In questa settimana Papa Francesco ha disposto che la celebrazione di san Paolo VI, “sia iscritta nel Calendario Romano Generale, il 29 maggio, con il grado di memoria facoltativa”, come si legge nel Decreto della Congregazione per il Culto Divino e la Disciplina dei Sacramenti, a firma del Prefetto il cardinale Robert Sarah.

Quindi a maggio “celebreremo per la prima volta la festa liturgica di San Paolo VI”, scrive in un editoriale per il settimanale diocesano “La Voce del Popolo”, don Andrea Bianchi. La data della memoria liturgica del santo di Concesio,  la cui data corrisponde al giorno dell’ordinazione sacerdotale di Giovanni Battista Montini avvenuta nel Duomo di Brescia nel 1920,  completa il lungo percorso della canonizzazione di papa Montini e “come bresciani non possiamo che gioirne”.

A Brescia “siamo custodi di molte testimonianze e luoghi eminenti legate alla sua vita”, sottolinea don Bianchi: tra questi, nella scelta della data del 29 maggio, si “distinguerà la nostra Cattedrale dove Montini divenne prete, dove tutti i preti della nostra diocesi sono stati consacrati sacerdoti”. Una scelta che è anche “un richiamo e che c’impegna come comunità cristiana nella preghiera e nella promozione in particolare delle vocazioni al presbiterato”.

Indubbiamente “abbiamo bisogno anche oggi di preti bresciani “santi come san Paolo VI”. E in questa settimana tanti gli eventi previsti nella diocesi lombarda che vogliono ricordare la figura di questo santo bresciano che prima di essere papa ha guidato la diocesi di Milano e ha voluto fortemente la nascita del quotidiano cattolico “Avvenire”.

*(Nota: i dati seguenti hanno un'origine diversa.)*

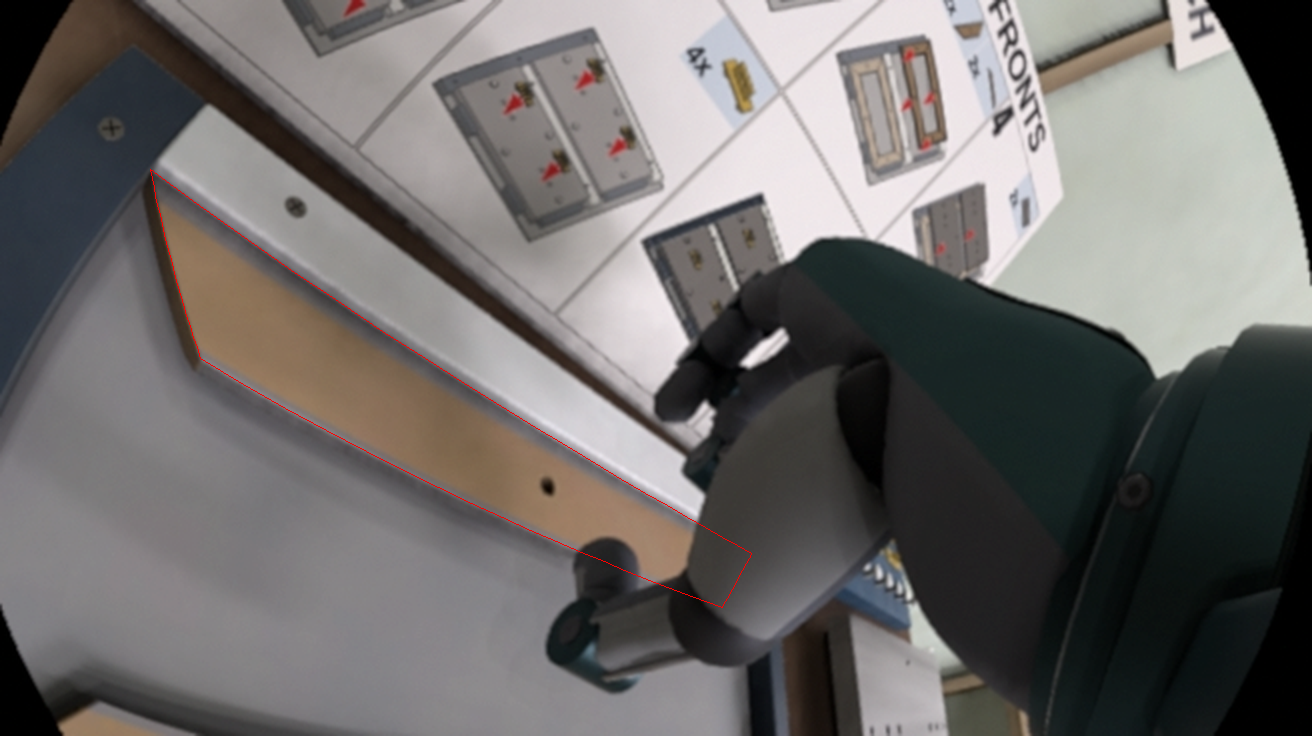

A Quinzano d’Oglio in occasione della festa dei santi Faustino e Giovita patroni della città di Brescia e della diocesi oltre che di tanti centri del bresciano come Quinzano, dove è previsto un triduo di preparazione che ruoterà attorno alla figura di “Paolo VI, un maestro e un testimone”.

Tra le presenze quella del card. Ernesto Simoni e del vescovo emerito di Palestrina, mons. Domenico Sigalini. Sempre in diocesi di Brescia nei giorni scorsi, a Leno, L’oratorio ha reso omaggio a San Paolo VI con un busto collocato di fronte al parco intitolato al Papa bresciano. E oggi, sabato 9 febbraio, al Centro pastorale “Paolo VI” di Brescia la presentazione della storia di Amanda, la bambina che per intercessione di San Paolo VI ha ricevuto un miracolo.

Venerabile dal 20 dicembre 2012 dopo che papa Benedetto XVI ne aveva riconosciuto le virtù eroiche, Paolo VI il “ha speso la vita per il Vangelo di Cristo, valicando – ha detto papa Francesco nell’omelia di canonizzazione -  nuovi confini e facendosi suo testimone nell’annuncio e nel dialogo, profeta di una Chiesa estroversa che guarda ai lontani e si prende cura dei poveri”. Anche
“nella fatica e in mezzo alle incomprensioni”, paolo VI  ha “testimoniato in modo appassionato la bellezza e la gioia di seguire Gesù totalmente”.